In an attempt to get back into regular blogging, I
(obviously) need to get back into my regular weekly posts – so, for the first
time in several weeks, here is your Book Club Monday – featuring the 12
th
book in the Southern Vampire Mysteries (AKA, the Sookie Stackhouse novels),
Deadlocked,
by Charlaine Harris!
Now, I’ve been watching True Blood fairly religiously for as
long as it’s been on television (the fifth season just started last week!
Fifth! Where does the time go?), and once I found out it was a series of books,
I was all about it. I picked up
Dead Until Dark at the local Half Price Books, and an obsession was born – an obsession
that involved lots of DVR’ed True Blood episodes and a lot of trips to two
separate Half Price Books locations, but I read the first eleven books really
fast – even for me, and I’m damn near a speed reader.

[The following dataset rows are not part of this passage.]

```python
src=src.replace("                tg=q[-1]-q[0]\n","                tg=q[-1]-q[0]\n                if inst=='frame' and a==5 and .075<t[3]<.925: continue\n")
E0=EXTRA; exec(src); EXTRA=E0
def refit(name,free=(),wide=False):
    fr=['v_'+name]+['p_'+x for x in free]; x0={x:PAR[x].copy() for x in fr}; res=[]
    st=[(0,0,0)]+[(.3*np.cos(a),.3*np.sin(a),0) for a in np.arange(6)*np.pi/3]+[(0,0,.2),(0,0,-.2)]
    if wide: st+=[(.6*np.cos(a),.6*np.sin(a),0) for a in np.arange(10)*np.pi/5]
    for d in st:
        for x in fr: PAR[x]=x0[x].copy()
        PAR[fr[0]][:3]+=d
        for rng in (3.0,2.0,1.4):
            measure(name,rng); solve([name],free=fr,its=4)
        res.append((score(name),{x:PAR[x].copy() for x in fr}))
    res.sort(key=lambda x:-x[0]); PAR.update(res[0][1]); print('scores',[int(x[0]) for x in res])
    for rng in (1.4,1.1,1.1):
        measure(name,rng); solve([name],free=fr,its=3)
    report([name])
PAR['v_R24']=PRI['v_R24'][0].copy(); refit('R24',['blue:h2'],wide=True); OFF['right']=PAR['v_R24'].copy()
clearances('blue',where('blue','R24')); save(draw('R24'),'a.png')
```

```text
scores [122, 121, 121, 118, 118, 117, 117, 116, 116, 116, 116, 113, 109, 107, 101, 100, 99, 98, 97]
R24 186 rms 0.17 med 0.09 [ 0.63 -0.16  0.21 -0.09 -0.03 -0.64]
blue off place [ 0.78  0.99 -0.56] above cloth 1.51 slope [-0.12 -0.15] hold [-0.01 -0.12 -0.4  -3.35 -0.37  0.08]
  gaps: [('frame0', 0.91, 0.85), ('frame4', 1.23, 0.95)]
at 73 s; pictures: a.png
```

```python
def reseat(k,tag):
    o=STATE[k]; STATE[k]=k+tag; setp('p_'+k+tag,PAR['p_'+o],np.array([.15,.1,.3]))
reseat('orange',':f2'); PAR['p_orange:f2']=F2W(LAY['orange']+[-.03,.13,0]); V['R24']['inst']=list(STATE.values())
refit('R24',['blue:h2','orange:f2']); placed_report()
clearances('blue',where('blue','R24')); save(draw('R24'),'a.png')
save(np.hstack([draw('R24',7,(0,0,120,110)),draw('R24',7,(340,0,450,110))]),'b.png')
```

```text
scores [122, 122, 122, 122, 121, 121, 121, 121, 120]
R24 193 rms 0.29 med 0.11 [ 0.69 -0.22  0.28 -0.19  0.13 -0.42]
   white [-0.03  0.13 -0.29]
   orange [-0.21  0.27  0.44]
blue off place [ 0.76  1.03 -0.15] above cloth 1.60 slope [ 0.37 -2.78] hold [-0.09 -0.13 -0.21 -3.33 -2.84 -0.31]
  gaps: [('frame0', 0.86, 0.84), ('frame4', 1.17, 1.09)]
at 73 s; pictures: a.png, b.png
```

One thing that I’ve noticed about the books (if you haven’t
noticed, here’s a cold slap of reality), is that besides the first few, the
show doesn’t follow them at ALL. There is a solid storyline laid down in the
book, that, much like the show, doesn’t make any damn sense half of the time,
but that’s moderately awesome at the same time. There’s always going to be plot
points that nobody cares about, or that only some people care about, and there’s
always no less than ten separate storylines happening at one given time. That’s
awesome, I get that.
The thing about
Deadlocked
is that for one, I had no idea it was even out until I happened to be at Barnes
and Noble and saw that the 11
th book,
Dead Reckoning was out in paperback, so I knew that the next
installment had to be out (just as a fun bibliophile tidbit – books typically
come out in paperback around a year after their original hardcover version is
published). I went home, took to my Kindle, found it, read it, and digested it
all in the space of about three days.
And you know…. I don’t necessarily think that anything moved
forward in the book whatsoever. I felt like it was a lot of random storylines
thrown into a mixing pot and Deadlocked
was what emerged. From about the sixth book on, it was what I’d come to expect,
but this was different – this felt like I was reading the “ohmygodIamsosickof thesecharactersandthesestorylinesandthesepeoplejustkeepmakingmewritethesebooksbutMANARETHOSEHBOCHECKSNICE”
ramblings of someone who was absolutely and completely OVER what she had
created. And you know, for Charlaine Harris, I suppose it would be
understandable. For me, she could have quit after around the fifth or sixth
book, and I would have been okay with it.
Here’s the jacket description:
It’s vampire
politics as usual around the town of Bon
Temps, but never before have they hit so close to
Sookie’s heart…
Growing up with telepathic
abilities, Sookie Stackhouse realized early on there were things she’d rather
not know. And now that she’s an adult, she also realizes that some things she
knows about, she’d rather not see—like Eric Northman feeding off another woman.
A younger one.
There’s a thing or two she’d like to say about that, but she has to keep
quiet—Felipe de Castro, the Vampire King of Louisiana
(and Arkansas and Nevada), is in town. It’s the worst possible
time for a human body to show up in Eric’s front yard—especially the body of
the woman whose blood he just drank.
Now, it’s up to Sookie and Bill, the official Area Five investigator, to solve
the murder. Sookie thinks that, at least this time, the dead girl’s fate has
nothing to do with her. But she is wrong. She has an enemy, one far more
devious than she would ever suspect, who’s set out to make Sookie’s world come
crashing down.
One thing I learned about five or six books into the series is that the
jacket description means NOTHING, since they lovingly leave out the fact that
there’s so many other storylines and things happening in the background that
just barely tie it all together that you get pulled away from anything you
remotely thought was in the book.
All I can say is that if you’ve already read the first
eleven books in the series, you might as well read this one. I can’t give it a
gleaming review or an awful, disdainful rant about how bad it was, but if I
could rate it, it would get a good ‘meh’.